Diana almost laughed aloud. If Janey only knew the irony involved here. “Can you handle him without me?” she asked the other woman. “I’d like to get home and try to get some sleep. I do have an appointment back here with your mother at eleven.”
“Go, go,” Janey said, waving a hand dismissively and turning away.
But Cam didn’t turn with her. He stayed where he was, looking back at Diana. “I was just getting used to having you around again, Di,” he said. “A little later, when I’ve had some sleep…”
“You’ll be busy getting caught up on all the family news,” Janey said quickly. “And learning to give up living like a drifter.”
“Like a drifter?” Cam looked up as though that reminded him of something and Diana laughed.
“Watch out, or he’ll break out into song on you,” she warned his sister as she turned for her car. As she walked away, she heard the Cam’s voice warbling, “‘Here I go again…’” She grinned.
Cam was back. What did this mean? Right now, it meant she was full of sadness and happiness at the same time.
“The thrill of victory and the agony of defeat,” she murmured nonsensically as she began the drive down the hill. A moment later, tears were streaming down her face and she had no idea why.
But Cam was back. Good or bad, things were going to change. She could feel it in the air.
CHAPTER THREE
CAM woke to a pounding headache and a bunch of bad memories. It didn’t help to open his bleary eyes and find the view the same as it had been when he was in high school. That made him want to close the world out and go back to sleep again. Maybe he would wake up in a better place.
No such luck. He opened his eyes again a few minutes later and nothing had changed. He was still a wimp for having let himself be talked into coming back here. Still an unfit driver for having crashed his car just because of a freak tire blowout. Still an idiot for having had too much to drink and letting it show.
And still bummed at finding Diana more appealing than ever and at the same time, totally unavailable. Life wasn’t exactly glowing with happy discovery for him right now.
Then there had been the humiliating way he’d returned to the green green grass of home. His mother had tried to pretend he was fine and gave him the usual hugs and kisses a mother would bestow upon a returning miscreant. But, his father barely acknowledged his return. And Janey was plotting ways to undermine him and making no bones about it. He groaned. The outlook wasn’t bright.

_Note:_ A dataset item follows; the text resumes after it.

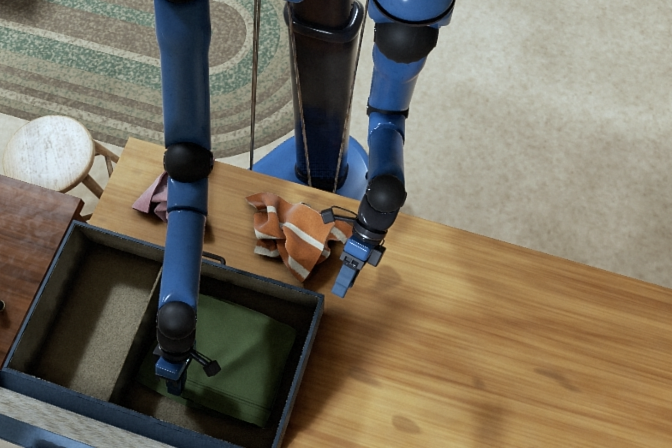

There was one more gauntlet to brave—the most important one right now—his grandfather. There was no point in putting it off any longer.

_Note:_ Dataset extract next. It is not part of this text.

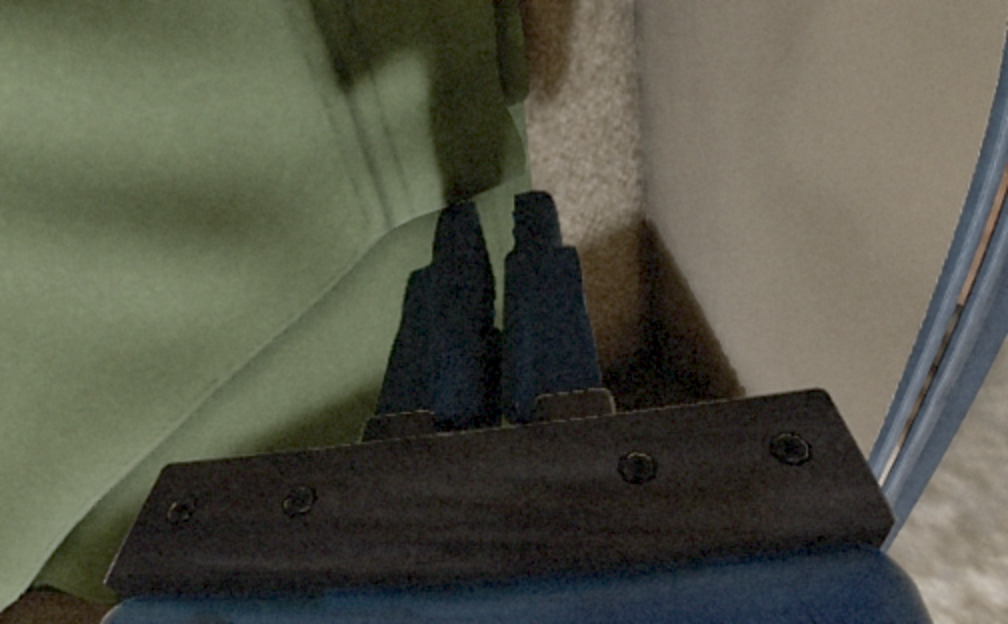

He made the water in his shower as cold and stinging as he could stand. He needed to wash away the previous day and start over. Maybe if he could just start fresh…
But he already knew it was going to take all his will to be able to stay and do what he’d promised he would do—save the family business, and in so doing, hopefully, save the family.
Funny that it would be up to him. When he’d left ten years before, his grandfather had just disowned him and his father had refused to take his side. His mother was upset about his choice of friends, and his sister was angling to take over his position in the family. To some extent, a somewhat typical twenty-one-year-old experience. But it had all been a culmination of years of unhappiness and bad relations, and something had snapped inside him. He’d had enough. He was going and he was never coming back.
Leaving Diana behind had been the only hard part. At eighteen, she’d still been gawky, a coltlike girl whose antics made him laugh with quick affection. She thought she needed him, though he knew very well she was strong enough to handle things on her own. She was fun and interesting and she was also the only person who seemed to understand what he was talking about most of the time.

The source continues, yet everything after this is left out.